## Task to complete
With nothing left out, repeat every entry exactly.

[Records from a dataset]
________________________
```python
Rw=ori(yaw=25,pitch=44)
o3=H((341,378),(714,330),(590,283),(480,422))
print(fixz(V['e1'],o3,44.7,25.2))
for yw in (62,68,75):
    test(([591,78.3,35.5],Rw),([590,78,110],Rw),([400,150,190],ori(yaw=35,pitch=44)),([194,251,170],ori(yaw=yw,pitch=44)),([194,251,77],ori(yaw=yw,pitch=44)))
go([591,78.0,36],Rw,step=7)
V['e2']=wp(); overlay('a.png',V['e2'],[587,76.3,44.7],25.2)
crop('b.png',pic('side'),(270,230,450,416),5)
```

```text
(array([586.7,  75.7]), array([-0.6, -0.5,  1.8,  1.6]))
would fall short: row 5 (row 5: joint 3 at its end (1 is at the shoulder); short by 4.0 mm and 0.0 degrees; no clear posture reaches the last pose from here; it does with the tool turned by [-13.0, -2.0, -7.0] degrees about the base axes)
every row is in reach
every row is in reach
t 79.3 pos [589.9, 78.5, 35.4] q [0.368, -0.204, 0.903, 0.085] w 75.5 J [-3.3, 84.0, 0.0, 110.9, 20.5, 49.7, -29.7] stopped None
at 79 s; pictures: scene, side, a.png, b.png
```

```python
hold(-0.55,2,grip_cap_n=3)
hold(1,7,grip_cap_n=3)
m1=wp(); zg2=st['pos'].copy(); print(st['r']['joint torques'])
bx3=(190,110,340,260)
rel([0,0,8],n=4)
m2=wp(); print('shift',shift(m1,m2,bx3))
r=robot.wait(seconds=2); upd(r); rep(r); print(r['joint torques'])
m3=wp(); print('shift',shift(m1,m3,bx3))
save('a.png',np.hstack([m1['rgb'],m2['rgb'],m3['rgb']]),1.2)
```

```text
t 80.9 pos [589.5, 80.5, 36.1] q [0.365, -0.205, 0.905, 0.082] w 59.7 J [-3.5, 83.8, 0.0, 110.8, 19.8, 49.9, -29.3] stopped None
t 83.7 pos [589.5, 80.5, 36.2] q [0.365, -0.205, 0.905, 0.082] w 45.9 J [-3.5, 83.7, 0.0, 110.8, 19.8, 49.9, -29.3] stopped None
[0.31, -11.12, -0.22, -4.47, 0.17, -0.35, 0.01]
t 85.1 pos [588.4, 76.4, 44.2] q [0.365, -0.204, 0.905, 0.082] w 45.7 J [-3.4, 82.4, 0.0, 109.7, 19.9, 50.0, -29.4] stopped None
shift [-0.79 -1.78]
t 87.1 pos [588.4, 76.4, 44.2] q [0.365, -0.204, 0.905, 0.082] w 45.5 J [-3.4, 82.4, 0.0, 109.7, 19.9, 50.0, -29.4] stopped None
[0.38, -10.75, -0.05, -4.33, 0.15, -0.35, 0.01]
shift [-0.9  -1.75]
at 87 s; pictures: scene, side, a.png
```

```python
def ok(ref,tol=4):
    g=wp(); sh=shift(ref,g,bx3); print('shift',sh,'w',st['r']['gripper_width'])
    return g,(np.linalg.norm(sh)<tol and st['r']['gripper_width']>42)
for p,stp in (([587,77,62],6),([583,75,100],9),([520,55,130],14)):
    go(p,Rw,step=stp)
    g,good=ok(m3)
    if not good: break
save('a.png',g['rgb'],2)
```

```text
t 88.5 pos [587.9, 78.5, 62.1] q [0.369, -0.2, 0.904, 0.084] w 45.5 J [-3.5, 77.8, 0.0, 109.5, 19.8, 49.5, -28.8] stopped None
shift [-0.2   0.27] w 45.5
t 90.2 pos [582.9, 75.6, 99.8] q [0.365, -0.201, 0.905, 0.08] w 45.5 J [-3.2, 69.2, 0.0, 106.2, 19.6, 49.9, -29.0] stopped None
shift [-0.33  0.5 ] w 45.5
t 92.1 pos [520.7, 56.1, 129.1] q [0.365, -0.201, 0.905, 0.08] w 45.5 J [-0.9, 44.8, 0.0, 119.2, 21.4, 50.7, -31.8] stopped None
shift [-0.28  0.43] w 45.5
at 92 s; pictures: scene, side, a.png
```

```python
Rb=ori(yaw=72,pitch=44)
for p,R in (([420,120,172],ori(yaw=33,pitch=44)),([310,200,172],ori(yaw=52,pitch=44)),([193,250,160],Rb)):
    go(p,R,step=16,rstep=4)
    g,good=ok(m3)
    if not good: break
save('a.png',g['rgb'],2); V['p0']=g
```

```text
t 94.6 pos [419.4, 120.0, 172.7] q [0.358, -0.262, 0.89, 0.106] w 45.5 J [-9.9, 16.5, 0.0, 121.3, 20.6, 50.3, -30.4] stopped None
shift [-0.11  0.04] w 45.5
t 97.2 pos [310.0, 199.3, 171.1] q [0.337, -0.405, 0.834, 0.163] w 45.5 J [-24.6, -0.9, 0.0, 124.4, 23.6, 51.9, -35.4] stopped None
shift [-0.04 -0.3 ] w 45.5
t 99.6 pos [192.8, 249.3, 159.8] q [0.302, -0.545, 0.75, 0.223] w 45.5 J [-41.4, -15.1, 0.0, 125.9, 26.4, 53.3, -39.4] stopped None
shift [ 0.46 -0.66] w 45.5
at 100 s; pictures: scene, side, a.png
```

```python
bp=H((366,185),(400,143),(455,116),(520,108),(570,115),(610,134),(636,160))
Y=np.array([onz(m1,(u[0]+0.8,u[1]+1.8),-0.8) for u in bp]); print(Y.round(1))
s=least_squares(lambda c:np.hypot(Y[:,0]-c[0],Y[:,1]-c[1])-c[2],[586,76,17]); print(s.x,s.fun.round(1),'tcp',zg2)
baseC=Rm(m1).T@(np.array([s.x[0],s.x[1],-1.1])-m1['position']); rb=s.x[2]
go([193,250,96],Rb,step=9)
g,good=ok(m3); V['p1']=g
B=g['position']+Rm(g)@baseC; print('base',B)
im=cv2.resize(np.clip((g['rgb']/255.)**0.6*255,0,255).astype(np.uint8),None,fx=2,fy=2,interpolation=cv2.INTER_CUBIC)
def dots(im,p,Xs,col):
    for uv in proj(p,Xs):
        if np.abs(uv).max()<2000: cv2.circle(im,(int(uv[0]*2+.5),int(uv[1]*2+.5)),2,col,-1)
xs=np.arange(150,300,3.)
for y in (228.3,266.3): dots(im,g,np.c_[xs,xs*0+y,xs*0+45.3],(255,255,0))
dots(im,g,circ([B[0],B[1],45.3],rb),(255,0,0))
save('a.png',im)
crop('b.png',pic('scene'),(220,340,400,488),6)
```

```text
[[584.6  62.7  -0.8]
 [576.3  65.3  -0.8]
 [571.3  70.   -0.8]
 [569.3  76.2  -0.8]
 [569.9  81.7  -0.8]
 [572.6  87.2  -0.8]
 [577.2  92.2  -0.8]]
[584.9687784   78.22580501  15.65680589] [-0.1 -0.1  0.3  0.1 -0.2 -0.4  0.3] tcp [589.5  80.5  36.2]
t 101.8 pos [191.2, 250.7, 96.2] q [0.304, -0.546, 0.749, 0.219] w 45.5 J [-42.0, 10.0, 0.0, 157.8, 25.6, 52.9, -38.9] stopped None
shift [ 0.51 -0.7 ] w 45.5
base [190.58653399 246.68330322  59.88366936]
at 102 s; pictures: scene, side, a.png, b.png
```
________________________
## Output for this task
```python
Rw=ori(yaw=25,pitch=44)
o3=H((341,378),(714,330),(590,283),(480,422))
print(fixz(V['e1'],o3,44.7,25.2))
for yw in (62,68,75):
    test(([591,78.3,35.5],Rw),([590,78,110],Rw),([400,150,190],ori(yaw=35,pitch=44)),([194,251,170],ori(yaw=yw,pitch=44)),([194,251,77],ori(yaw=yw,pitch=44)))
go([591,78.0,36],Rw,step=7)
V['e2']=wp(); overlay('a.png',V['e2'],[587,76.3,44.7],25.2)
crop('b.png',pic('side'),(270,230,450,416),5)
```

```text
(array([586.7,  75.7]), array([-0.6, -0.5,  1.8,  1.6]))
would fall short: row 5 (row 5: joint 3 at its end (1 is at the shoulder); short by 4.0 mm and 0.0 degrees; no clear posture reaches the last pose from here; it does with the tool turned by [-13.0, -2.0, -7.0] degrees about the base axes)
every row is in reach
every row is in reach
t 79.3 pos [589.9, 78.5, 35.4] q [0.368, -0.204, 0.903, 0.085] w 75.5 J [-3.3, 84.0, 0.0, 110.9, 20.5, 49.7, -29.7] stopped None
at 79 s; pictures: scene, side, a.png, b.png
```

```python
hold(-0.55,2,grip_cap_n=3)
hold(1,7,grip_cap_n=3)
m1=wp(); zg2=st['pos'].copy(); print(st['r']['joint torques'])
bx3=(190,110,340,260)
rel([0,0,8],n=4)
m2=wp(); print('shift',shift(m1,m2,bx3))
r=robot.wait(seconds=2); upd(r); rep(r); print(r['joint torques'])
m3=wp(); print('shift',shift(m1,m3,bx3))
save('a.png',np.hstack([m1['rgb'],m2['rgb'],m3['rgb']]),1.2)
```

```text
t 80.9 pos [589.5, 80.5, 36.1] q [0.365, -0.205, 0.905, 0.082] w 59.7 J [-3.5, 83.8, 0.0, 110.8, 19.8, 49.9, -29.3] stopped None
t 83.7 pos [589.5, 80.5, 36.2] q [0.365, -0.205, 0.905, 0.082] w 45.9 J [-3.5, 83.7, 0.0, 110.8, 19.8, 49.9, -29.3] stopped None
[0.31, -11.12, -0.22, -4.47, 0.17, -0.35, 0.01]
t 85.1 pos [588.4, 76.4, 44.2] q [0.365, -0.204, 0.905, 0.082] w 45.7 J [-3.4, 82.4, 0.0, 109.7, 19.9, 50.0, -29.4] stopped None
shift [-0.79 -1.78]
t 87.1 pos [588.4, 76.4, 44.2] q [0.365, -0.204, 0.905, 0.082] w 45.5 J [-3.4, 82.4, 0.0, 109.7, 19.9, 50.0, -29.4] stopped None
[0.38, -10.75, -0.05, -4.33, 0.15, -0.35, 0.01]
shift [-0.9  -1.75]
at 87 s; pictures: scene, side, a.png
```

```python
def ok(ref,tol=4):
    g=wp(); sh=shift(ref,g,bx3); print('shift',sh,'w',st['r']['gripper_width'])
    return g,(np.linalg.norm(sh)<tol and st['r']['gripper_width']>42)
for p,stp in (([587,77,62],6),([583,75,100],9),([520,55,130],14)):
    go(p,Rw,step=stp)
    g,good=ok(m3)
    if not good: break
save('a.png',g['rgb'],2)
```

```text
t 88.5 pos [587.9, 78.5, 62.1] q [0.369, -0.2, 0.904, 0.084] w 45.5 J [-3.5, 77.8, 0.0, 109.5, 19.8, 49.5, -28.8] stopped None
shift [-0.2   0.27] w 45.5
t 90.2 pos [582.9, 75.6, 99.8] q [0.365, -0.201, 0.905, 0.08] w 45.5 J [-3.2, 69.2, 0.0, 106.2, 19.6, 49.9, -29.0] stopped None
shift [-0.33  0.5 ] w 45.5
t 92.1 pos [520.7, 56.1, 129.1] q [0.365, -0.201, 0.905, 0.08] w 45.5 J [-0.9, 44.8, 0.0, 119.2, 21.4, 50.7, -31.8] stopped None
shift [-0.28  0.43] w 45.5
at 92 s; pictures: scene, side, a.png
```

```python
Rb=ori(yaw=72,pitch=44)
for p,R in (([420,120,172],ori(yaw=33,pitch=44)),([310,200,172],ori(yaw=52,pitch=44)),([193,250,160],Rb)):
    go(p,R,step=16,rstep=4)
    g,good=ok(m3)
    if not good: break
save('a.png',g['rgb'],2); V['p0']=g
```

```text
t 94.6 pos [419.4, 120.0, 172.7] q [0.358, -0.262, 0.89, 0.106] w 45.5 J [-9.9, 16.5, 0.0, 121.3, 20.6, 50.3, -30.4] stopped None
shift [-0.11  0.04] w 45.5
t 97.2 pos [310.0, 199.3, 171.1] q [0.337, -0.405, 0.834, 0.163] w 45.5 J [-24.6, -0.9, 0.0, 124.4, 23.6, 51.9, -35.4] stopped None
shift [-0.04 -0.3 ] w 45.5
t 99.6 pos [192.8, 249.3, 159.8] q [0.302, -0.545, 0.75, 0.223] w 45.5 J [-41.4, -15.1, 0.0, 125.9, 26.4, 53.3, -39.4] stopped None
shift [ 0.46 -0.66] w 45.5
at 100 s; pictures: scene, side, a.png
```

```python
bp=H((366,185),(400,143),(455,116),(520,108),(570,115),(610,134),(636,160))
Y=np.array([onz(m1,(u[0]+0.8,u[1]+1.8),-0.8) for u in bp]); print(Y.round(1))
s=least_squares(lambda c:np.hypot(Y[:,0]-c[0],Y[:,1]-c[1])-c[2],[586,76,17]); print(s.x,s.fun.round(1),'tcp',zg2)
baseC=Rm(m1).T@(np.array([s.x[0],s.x[1],-1.1])-m1['position']); rb=s.x[2]
go([193,250,96],Rb,step=9)
g,good=ok(m3); V['p1']=g
B=g['position']+Rm(g)@baseC; print('base',B)
im=cv2.resize(np.clip((g['rgb']/255.)**0.6*255,0,255).astype(np.uint8),None,fx=2,fy=2,interpolation=cv2.INTER_CUBIC)
def dots(im,p,Xs,col):
    for uv in proj(p,Xs):
        if np.abs(uv).max()<2000: cv2.circle(im,(int(uv[0]*2+.5),int(uv[1]*2+.5)),2,col,-1)
xs=np.arange(150,300,3.)
for y in (228.3,266.3): dots(im,g,np.c_[xs,xs*0+y,xs*0+45.3],(255,255,0))
dots(im,g,circ([B[0],B[1],45.3],rb),(255,0,0))
save('a.png',im)
crop('b.png',pic('scene'),(220,340,400,488),6)
```

```text
[[584.6  62.7  -0.8]
 [576.3  65.3  -0.8]
 [571.3  70.   -0.8]
 [569.3  76.2  -0.8]
 [569.9  81.7  -0.8]
 [572.6  87.2  -0.8]
 [577.2  92.2  -0.8]]
[584.9687784   78.22580501  15.65680589] [-0.1 -0.1  0.3  0.1 -0.2 -0.4  0.3] tcp [589.5  80.5  36.2]
t 101.8 pos [191.2, 250.7, 96.2] q [0.304, -0.546, 0.749, 0.219] w 45.5 J [-42.0, 10.0, 0.0, 157.8, 25.6, 52.9, -38.9] stopped None
shift [ 0.51 -0.7 ] w 45.5
base [190.58653399 246.68330322  59.88366936]
at 102 s; pictures: scene, side, a.png, b.png
```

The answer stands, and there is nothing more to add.